SEOUL (Reuters) - South Korea is likely to announce on Friday President Park Geun-hye will meet Japanese Prime Minister Shinzo Abe for the first time in a trilateral meeting with U.S. President Barack Obama on the sidelines of a global summit next week, officials in Seoul said.
The meeting in The Hague comes amid chilled ties between the Asian neighbours over anger in South Korea that Japanese leaders have not atoned for Japan's wartime aggression, including the use of mostly Korean sex slaves.
"As for the South Korea-U.S.-Japan (summit), I understand the Foreign Ministry will be making an announcement in the afternoon," Ju Chul-ki, Park's top foreign affairs aide, told reporters. He declined to provide further details.

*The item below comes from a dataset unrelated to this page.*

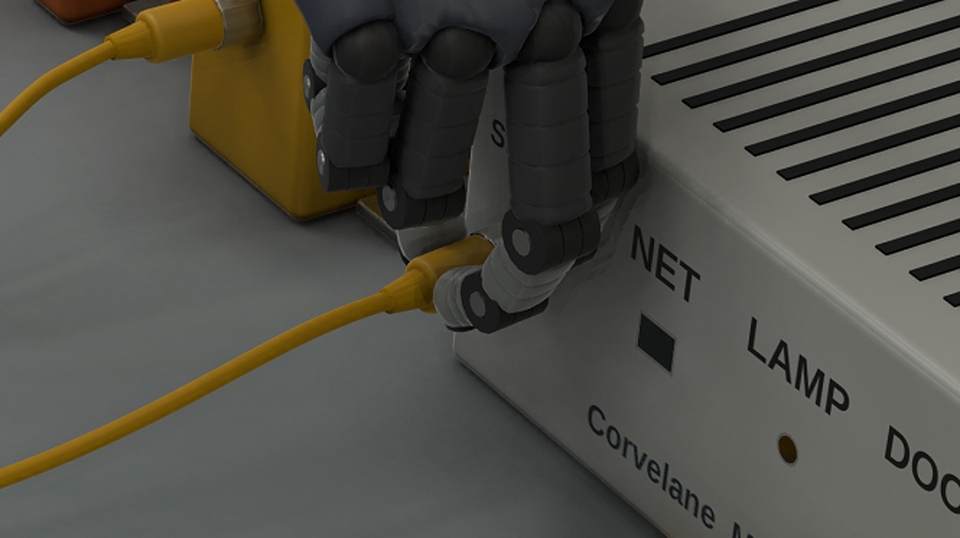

The three-way meeting, if it takes place next week during a nuclear security summit, will be a partial compromise by Park after Washington pressed Seoul and Tokyo to improve ties ahead of Obama's visit to the region next month.
The three leaders are expected to focus their discussions on security tensions created by North Korea's pursuit of nuclear and missile programmes and sidestep the delicate issue of Japanese wartime history, news reports said.
The summit looked more likely after Abe's acknowledgement last week of a previous government apology to "comfort women" forced to serve in wartime military brothels, which was seen in Seoul as a softening of his nationalistic tone.